Controlling a Difficult Systems


#1

Last summer we hired a college student to design a difficult to control system. The goal was to design the system so the natural frequency and damping factor is very low. He succeeded. The natural frequency turn out to be about 6.5 Hz and the damping factor about 0.1 to 0.15. The main problem is is the damping factor. Motion controllers with only a PID will not be able to control the system in any meaningful way because the gains would need to be too low. The RMC controller has a second derivative gain that compensates for the low damping factor.
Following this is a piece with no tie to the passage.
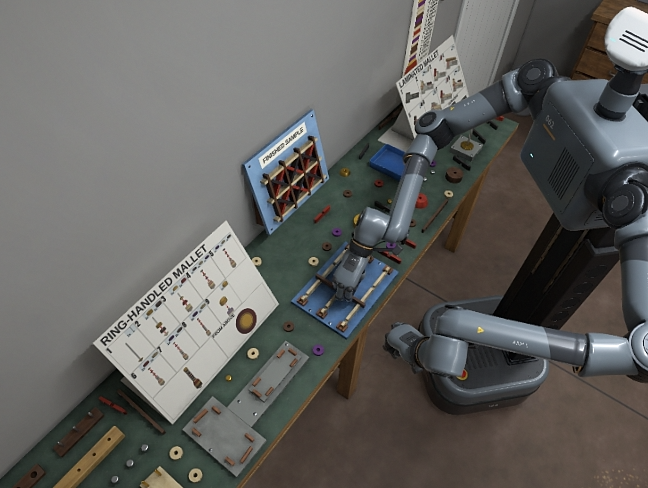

This help use place the closed loop poles on the negative real axis in the s-plane so the response to any disturbance will not over shoot.
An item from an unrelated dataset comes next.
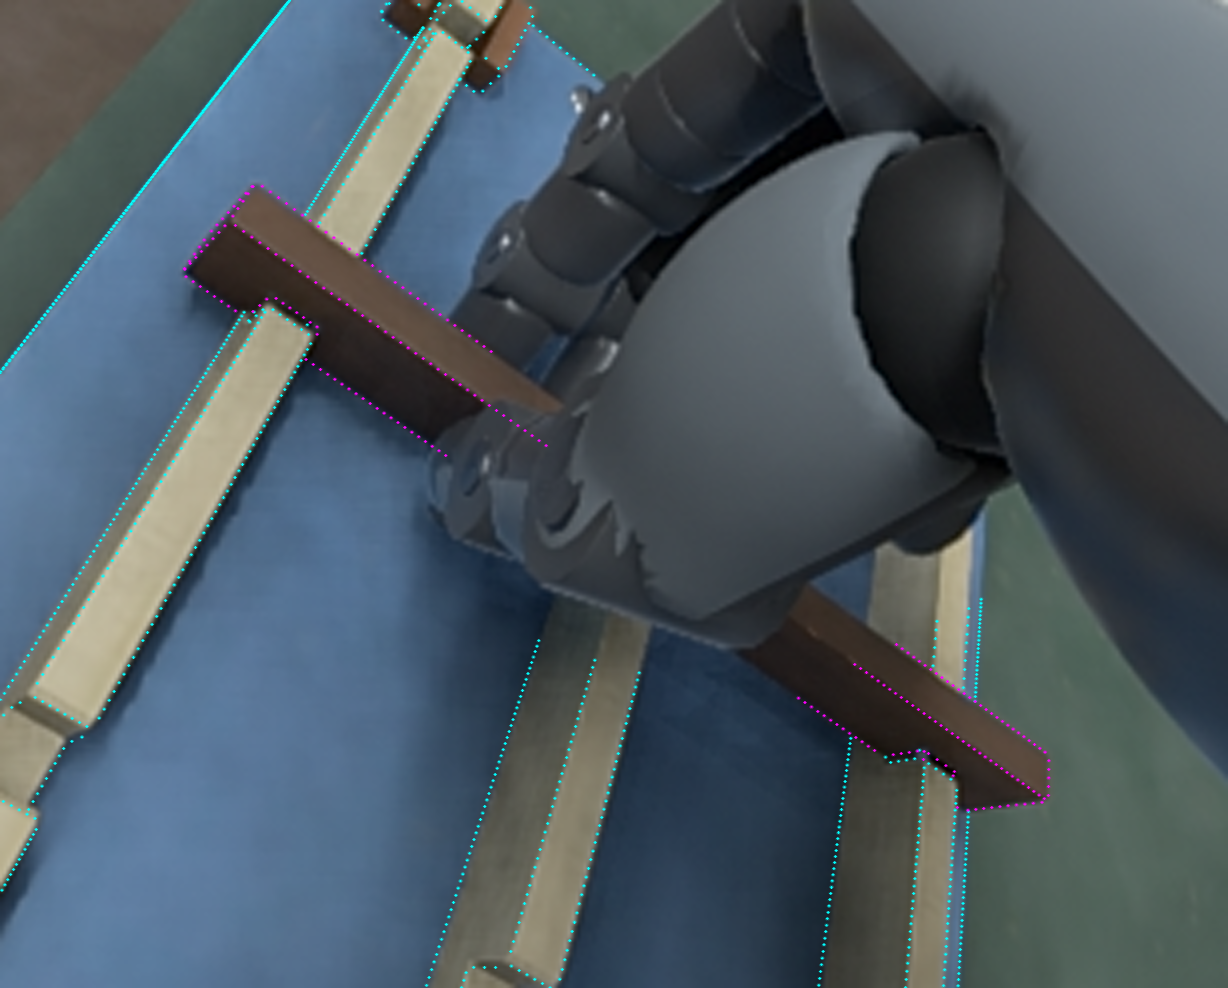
The video shows how I first attempt to use the auto tuner ( gain optimizer ) using only the PID gains. You can see that the control is poor. Then I use the same data to calculate the controller gains for the PID2, a PID with second derivative gain. You can see this is successful.

The question that should be asked is why does the second derivative gain make such a difference?
The answer can be found by looking at the characteristic equation of a hydraulic cylinder and load

\small CE\left(s\right)={ s }^{ 4 }+\left(K2\cdot K\cdot { \omega }_{ n }^{ 2 }+2\cdot\zeta\cdot{ \omega }_{ n } \right)\cdot{ s }^{ 3 }+\left( { Kd\cdot K\cdot { \omega }_{ n }^{ 2 }+\omega }_{ n }^{ 2 }\right)\cdot { s }^{ 2 }+Kp\cdot K\cdot{ \omega }_{ n }^{ 2 }\cdot s+Ki\cdot K\cdot{ \omega }_{ n }^{ 2 }

You can see that every power of s has a controller gain. Notice that the second derivative gain is in the s^3 term. Notice also that the damping factor is also in the s^3 term. The second derivative gain can be increased to compensate for the damping factor decreases. If there is no second derivative gain then K2=0 so there is no way to compensate for low damping factors. In fact, a PID controller will only work if the damping factor so high that the second derivative gain is not needed.